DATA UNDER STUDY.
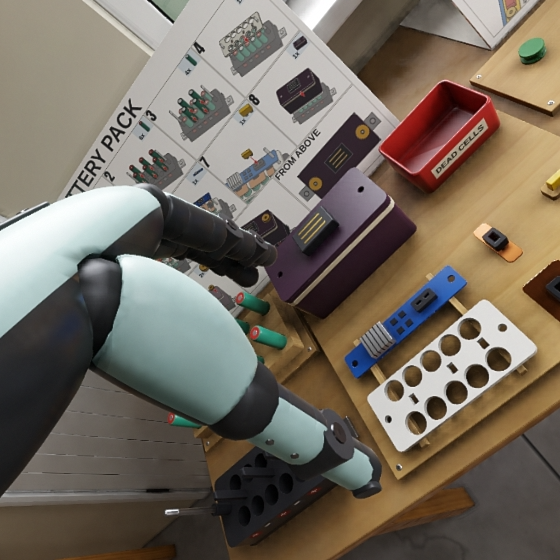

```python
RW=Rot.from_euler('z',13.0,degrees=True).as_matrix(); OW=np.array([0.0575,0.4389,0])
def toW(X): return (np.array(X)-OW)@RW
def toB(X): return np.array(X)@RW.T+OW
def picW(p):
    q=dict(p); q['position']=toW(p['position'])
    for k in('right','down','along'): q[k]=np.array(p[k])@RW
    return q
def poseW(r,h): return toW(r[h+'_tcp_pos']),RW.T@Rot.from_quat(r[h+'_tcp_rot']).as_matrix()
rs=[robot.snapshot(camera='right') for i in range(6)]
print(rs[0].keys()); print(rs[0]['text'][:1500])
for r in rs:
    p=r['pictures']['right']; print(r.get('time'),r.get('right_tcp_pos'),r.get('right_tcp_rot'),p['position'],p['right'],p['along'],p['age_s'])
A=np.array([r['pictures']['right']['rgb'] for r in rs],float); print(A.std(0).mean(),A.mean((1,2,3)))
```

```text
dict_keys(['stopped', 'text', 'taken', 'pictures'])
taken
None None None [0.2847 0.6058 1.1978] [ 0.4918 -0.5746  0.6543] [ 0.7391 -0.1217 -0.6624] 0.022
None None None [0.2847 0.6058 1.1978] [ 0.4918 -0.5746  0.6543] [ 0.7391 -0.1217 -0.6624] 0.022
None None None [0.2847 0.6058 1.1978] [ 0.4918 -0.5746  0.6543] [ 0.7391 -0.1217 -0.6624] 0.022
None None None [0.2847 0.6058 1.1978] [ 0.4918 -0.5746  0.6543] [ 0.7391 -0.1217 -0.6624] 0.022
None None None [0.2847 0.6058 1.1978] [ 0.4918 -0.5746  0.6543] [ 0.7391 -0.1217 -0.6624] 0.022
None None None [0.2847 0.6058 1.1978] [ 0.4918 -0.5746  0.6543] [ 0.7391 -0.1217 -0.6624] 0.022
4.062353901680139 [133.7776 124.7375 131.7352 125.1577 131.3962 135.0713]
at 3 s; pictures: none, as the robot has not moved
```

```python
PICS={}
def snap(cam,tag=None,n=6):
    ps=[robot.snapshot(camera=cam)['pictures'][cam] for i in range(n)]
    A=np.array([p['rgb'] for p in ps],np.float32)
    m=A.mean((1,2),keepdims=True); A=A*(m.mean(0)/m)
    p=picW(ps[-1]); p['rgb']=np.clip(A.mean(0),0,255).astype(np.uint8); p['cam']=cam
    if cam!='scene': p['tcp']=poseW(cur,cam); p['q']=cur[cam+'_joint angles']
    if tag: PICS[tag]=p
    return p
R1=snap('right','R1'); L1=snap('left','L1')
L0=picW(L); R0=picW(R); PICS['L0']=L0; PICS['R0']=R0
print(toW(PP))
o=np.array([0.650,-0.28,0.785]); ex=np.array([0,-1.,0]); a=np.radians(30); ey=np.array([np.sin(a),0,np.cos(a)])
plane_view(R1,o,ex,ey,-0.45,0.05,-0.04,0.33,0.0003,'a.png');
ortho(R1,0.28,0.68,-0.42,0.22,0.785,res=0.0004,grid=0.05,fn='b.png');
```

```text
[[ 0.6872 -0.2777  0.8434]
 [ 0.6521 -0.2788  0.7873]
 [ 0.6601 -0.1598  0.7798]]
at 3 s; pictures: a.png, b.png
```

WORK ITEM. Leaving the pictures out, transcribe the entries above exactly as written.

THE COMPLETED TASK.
```python
RW=Rot.from_euler('z',13.0,degrees=True).as_matrix(); OW=np.array([0.0575,0.4389,0])
def toW(X): return (np.array(X)-OW)@RW
def toB(X): return np.array(X)@RW.T+OW
def picW(p):
    q=dict(p); q['position']=toW(p['position'])
    for k in('right','down','along'): q[k]=np.array(p[k])@RW
    return q
def poseW(r,h): return toW(r[h+'_tcp_pos']),RW.T@Rot.from_quat(r[h+'_tcp_rot']).as_matrix()
rs=[robot.snapshot(camera='right') for i in range(6)]
print(rs[0].keys()); print(rs[0]['text'][:1500])
for r in rs:
    p=r['pictures']['right']; print(r.get('time'),r.get('right_tcp_pos'),r.get('right_tcp_rot'),p['position'],p['right'],p['along'],p['age_s'])
A=np.array([r['pictures']['right']['rgb'] for r in rs],float); print(A.std(0).mean(),A.mean((1,2,3)))
```

```text
dict_keys(['stopped', 'text', 'taken', 'pictures'])
taken
None None None [0.2847 0.6058 1.1978] [ 0.4918 -0.5746  0.6543] [ 0.7391 -0.1217 -0.6624] 0.022
None None None [0.2847 0.6058 1.1978] [ 0.4918 -0.5746  0.6543] [ 0.7391 -0.1217 -0.6624] 0.022
None None None [0.2847 0.6058 1.1978] [ 0.4918 -0.5746  0.6543] [ 0.7391 -0.1217 -0.6624] 0.022
None None None [0.2847 0.6058 1.1978] [ 0.4918 -0.5746  0.6543] [ 0.7391 -0.1217 -0.6624] 0.022
None None None [0.2847 0.6058 1.1978] [ 0.4918 -0.5746  0.6543] [ 0.7391 -0.1217 -0.6624] 0.022
None None None [0.2847 0.6058 1.1978] [ 0.4918 -0.5746  0.6543] [ 0.7391 -0.1217 -0.6624] 0.022
4.062353901680139 [133.7776 124.7375 131.7352 125.1577 131.3962 135.0713]
at 3 s; pictures: none, as the robot has not moved
```

```python
PICS={}
def snap(cam,tag=None,n=6):
    ps=[robot.snapshot(camera=cam)['pictures'][cam] for i in range(n)]
    A=np.array([p['rgb'] for p in ps],np.float32)
    m=A.mean((1,2),keepdims=True); A=A*(m.mean(0)/m)
    p=picW(ps[-1]); p['rgb']=np.clip(A.mean(0),0,255).astype(np.uint8); p['cam']=cam
    if cam!='scene': p['tcp']=poseW(cur,cam); p['q']=cur[cam+'_joint angles']
    if tag: PICS[tag]=p
    return p
R1=snap('right','R1'); L1=snap('left','L1')
L0=picW(L); R0=picW(R); PICS['L0']=L0; PICS['R0']=R0
print(toW(PP))
o=np.array([0.650,-0.28,0.785]); ex=np.array([0,-1.,0]); a=np.radians(30); ey=np.array([np.sin(a),0,np.cos(a)])
plane_view(R1,o,ex,ey,-0.45,0.05,-0.04,0.33,0.0003,'a.png');
ortho(R1,0.28,0.68,-0.42,0.22,0.785,res=0.0004,grid=0.05,fn='b.png');
```

```text
[[ 0.6872 -0.2777  0.8434]
 [ 0.6521 -0.2788  0.7873]
 [ 0.6601 -0.1598  0.7798]]
at 3 s; pictures: a.png, b.png
```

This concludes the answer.